After a substrate provided with a first electrode is load, the pre-treatment unit 110 performs pre-treatment to remove impurities having a negative effect on an organic electroluminescent device, before an organic material is deposited on the first electrode. Specifically, when the first electrode-provided substrate is loaded in a face-up state in which a lower surface 170 b of the substrate faces the ground, the face-up state of substrate provided with the first electrode is cleaned, cured, baked, cooled and treated with plasma.

The reversion unit 120 rotates the face-up substrate an angle of 180 degrees, to reverse the face-up substrate into a face-down state.

The first substrate treatment unit 130 forms an organic film through a deposition process on the face-down substrate in which the upper surface of the substrate faces the ground. For this purpose, the first substrate treatment unit 130 includes a coupling unit 132, a first deposition unit 134 and a separation unit 136 which are arranged in an in-line manner between the reversion unit 120 and the second substrate treatment unit 140.

The second substrate treatment unit 140 forms a metal film on the organic film-provided face-down substrate through a deposition process. For this purpose, the second substrate treatment unit 140 includes a coupling unit 142, a metal deposition unit 144 and a separation unit 146 which are arranged in an in-line manner between the first substrate treatment unit 130 and the sealing unit 150.

As shown in FIG. 2, in the respective coupling units 132 and 142 of the first and second substrate treatment units 130 and 140, the tray 160 and the substrate 170 which are cleaned and inspected in the first and second tray treatment units 102 and 104 are coupled to each other. Here, the tray 160 includes a square frame 166 that supports the substrate 170, a division pattern 164 to divide the square frame 166 to have an opening corresponding to a unit light-emitting panel region of the substrate 170, and a lift pin hole 168 formed in at least one of the square frame 166 and the division pattern 164. The number of the division patterns may be changed depending on the size of the unit light-emitting panel region. That is, when a plurality of small unit light-emitting panels are formed on the substrate 170, the number of the necessary division patterns 164 is one smaller than the number of the unit light-emitting panel regions formed on the substrate 170. In addition, when one large unit light-emitting panel is formed on the substrate 170, the division pattern 164 is unnecessary.

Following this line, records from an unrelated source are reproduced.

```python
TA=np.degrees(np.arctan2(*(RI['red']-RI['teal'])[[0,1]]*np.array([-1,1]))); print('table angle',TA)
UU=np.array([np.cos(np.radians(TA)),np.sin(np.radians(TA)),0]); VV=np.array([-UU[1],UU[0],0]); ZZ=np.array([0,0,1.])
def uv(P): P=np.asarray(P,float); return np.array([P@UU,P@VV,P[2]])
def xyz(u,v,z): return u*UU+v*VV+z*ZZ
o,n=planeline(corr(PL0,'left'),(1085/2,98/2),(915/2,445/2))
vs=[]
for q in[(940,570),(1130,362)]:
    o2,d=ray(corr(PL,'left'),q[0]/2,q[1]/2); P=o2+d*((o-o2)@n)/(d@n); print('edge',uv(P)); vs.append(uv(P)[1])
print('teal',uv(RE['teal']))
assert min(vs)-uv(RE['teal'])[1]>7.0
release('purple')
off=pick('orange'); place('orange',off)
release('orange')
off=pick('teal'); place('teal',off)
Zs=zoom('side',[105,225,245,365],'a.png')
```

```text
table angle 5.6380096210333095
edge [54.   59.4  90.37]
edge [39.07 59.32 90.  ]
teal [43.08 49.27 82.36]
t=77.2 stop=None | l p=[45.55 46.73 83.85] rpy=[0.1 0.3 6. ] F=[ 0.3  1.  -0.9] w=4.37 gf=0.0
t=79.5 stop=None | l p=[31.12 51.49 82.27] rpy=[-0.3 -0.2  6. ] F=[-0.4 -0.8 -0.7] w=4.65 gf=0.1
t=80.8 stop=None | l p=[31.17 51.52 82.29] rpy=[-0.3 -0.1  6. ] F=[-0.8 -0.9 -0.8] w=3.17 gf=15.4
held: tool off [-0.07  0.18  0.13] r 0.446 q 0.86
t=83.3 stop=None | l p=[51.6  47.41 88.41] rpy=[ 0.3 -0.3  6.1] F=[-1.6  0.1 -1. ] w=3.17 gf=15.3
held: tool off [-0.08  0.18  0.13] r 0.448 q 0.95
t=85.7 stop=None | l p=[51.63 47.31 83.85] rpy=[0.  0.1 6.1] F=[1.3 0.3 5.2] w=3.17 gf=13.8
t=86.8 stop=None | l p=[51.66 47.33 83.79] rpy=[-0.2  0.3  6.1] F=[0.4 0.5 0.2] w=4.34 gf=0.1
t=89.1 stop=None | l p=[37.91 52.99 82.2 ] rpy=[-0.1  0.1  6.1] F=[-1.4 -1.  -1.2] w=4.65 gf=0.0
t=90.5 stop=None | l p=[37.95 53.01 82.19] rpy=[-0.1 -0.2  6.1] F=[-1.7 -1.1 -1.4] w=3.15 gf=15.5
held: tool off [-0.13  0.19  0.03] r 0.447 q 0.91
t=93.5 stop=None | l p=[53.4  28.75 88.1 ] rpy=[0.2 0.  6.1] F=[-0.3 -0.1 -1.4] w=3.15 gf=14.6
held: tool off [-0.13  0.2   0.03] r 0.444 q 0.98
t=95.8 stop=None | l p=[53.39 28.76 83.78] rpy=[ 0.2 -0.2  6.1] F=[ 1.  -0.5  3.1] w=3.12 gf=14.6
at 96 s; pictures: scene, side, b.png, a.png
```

A process of coupling the tray 160 to the substrate 170 in the coupling units 132 and 142 will be described with reference to FIGS. 2 to 3C.

As shown in FIG. 3A, when a tray 160 is loaded on a base plate 172 in the coupling units 132 and 142, the lift pin 174 formed on the base plate 172 lifts up and passes through a lift pin hole 168 formed on the tray 160. Accordingly, the tray 160 is aligned at a predetermined position of the base plate 172.

Then, when the substrate 170, the upper surface 170 a of which faces the ground, is loaded in the coupling units 132 and 142, as shown in FIG. 3B, the tray 160 loaded on the base plate 172 is moved through a movement control unit 176 such that it is aligned with an alignment mark of the substrate 170, while the substrate 170 is set, and as a result, the substrate 170 and the tray 160 are primarily aligned. At this time, the tray 160 checks the position of the substrate 170 with respect to the alignment mark through a vision unit (not shown) including a camera, a laser or the like and is then arranged together with the substrate 170. Meanwhile, after the substrate 170 is loaded on the tray 160, the substrate 170 independently cannot move from side to side and alignmemt of the substrate 170 and the tray 160 is impossible. Accordingly, before the substrate 170 is loaded on the tray 160, an alignment process between the substrate 170 and the tray 160 is performed by independently moving the tray 160, while the substrate 170 is set.

Then, the substrate 170 and tray 160 which are primarily aligned move together through the movement control unit 176 and are then secondarily aligned at predetermined positions in the coupling units 132 and 142 which are the original positions of the tray 160, as shown in FIG. 3C.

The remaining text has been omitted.